Though 25 deaths were reported in the vaccine arm and 17 in the placebo arm, the deaths were not related to the vaccine, the paper notes. Nita Bhandari, from the Centre for Health Research and Development, Society for Applied Sciences, New Delhi is the lead author of the paper.
“Our findings provide good evidence of the efficacy of the 116E rotavirus vaccine and the study satisfied the primary efficacy hypothesis. 116E protected against rotavirus gastroenteritis of varying severity, with protection generally increasing with clinical severity,” the paper states. “Importantly, 116E also reduced severe gastroenteritis of any cause, showing the importance of rotavirus as a cause of severe gastroenteritis in infants in India. Findings from intention-to-treat analyses strongly supported those of the per-protocol analyses.”
The rotavirus strain found in the 116E vaccine is an unusual strain in that it “rarely causes clinical disease in India and elsewhere” the paper notes.

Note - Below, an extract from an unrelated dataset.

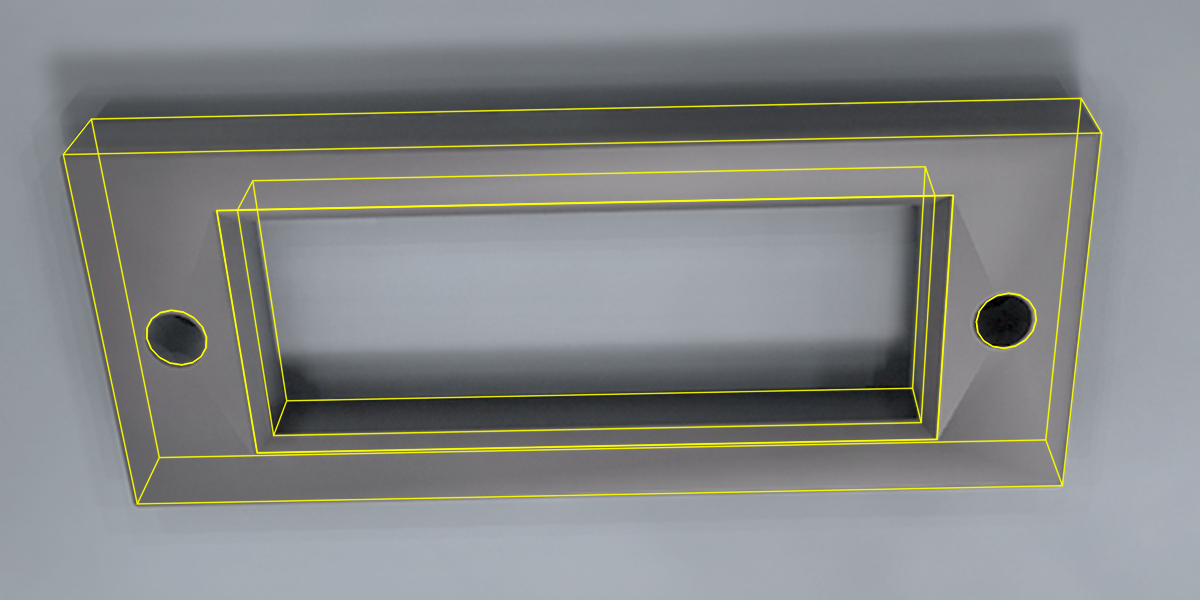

According to the paper, the strain was found to provide protection against most of the commonly circulating rotavirus genotypes in India and in other parts of the world. The strain was identified by Prof. Maharaj K Bhan way back in the mid 1980s. He was then a paediatrician at AIIMS. He is currently with the Ministry of Science and Technology.
The vaccine uses a live, attenuated virus strain and would be given orally. The acidic environment in the stomach greatly affects the efficacy of any live virus given orally. “Infants are given an antacid prior to the vaccine administration to buffer the stomach acid,” explained Dr. Krishna Ella, Chairman and Managing Director of Bharat Biotech International. “The buffering allows the virus to survive in the stomach for about 20-30 minutes.” The trypsin enzyme then activates the rotavirus and helps the virus to multiply faster. The replication is faster as the virus is live.
“The strain can provide cross-protection as the outer structural proteins are similar to other rotavirus serotypes,” said Dr. Ella. “It is a human neo-natal strain and very different from other rotavirus vaccines that are bovine based.” It took as many as three years to identify the dosage as the strain is unique. Unlike other vaccine that have 30-40 per cent efficacy in the developing countries, the 116E vaccine has over 56 per cent efficacy.
“It is very close to getting licensed in India,” Dr. Ella said. “We have developed a dedicated manufacturing facility for rotavirus vaccine. It will be ready in 4-6 months.” The facility has the capacity to manufacture about 4,00,000 million doses. “India alone may require 75,000 million to 1,00,000 million doses as three doses need to be given to an infant and the birth cohort is 26 million babies a year,” he noted.
The vaccine was developed by the “combined expertise and interests” of investigators from 13 institutions. Besides Bharat Biotech, DBT, Melinda Gates Foundation, other institutions in India and abroad were involved. Funding was jointly provided by the pharma company, DBT and the Foundation. PATH provided technical guidance and support.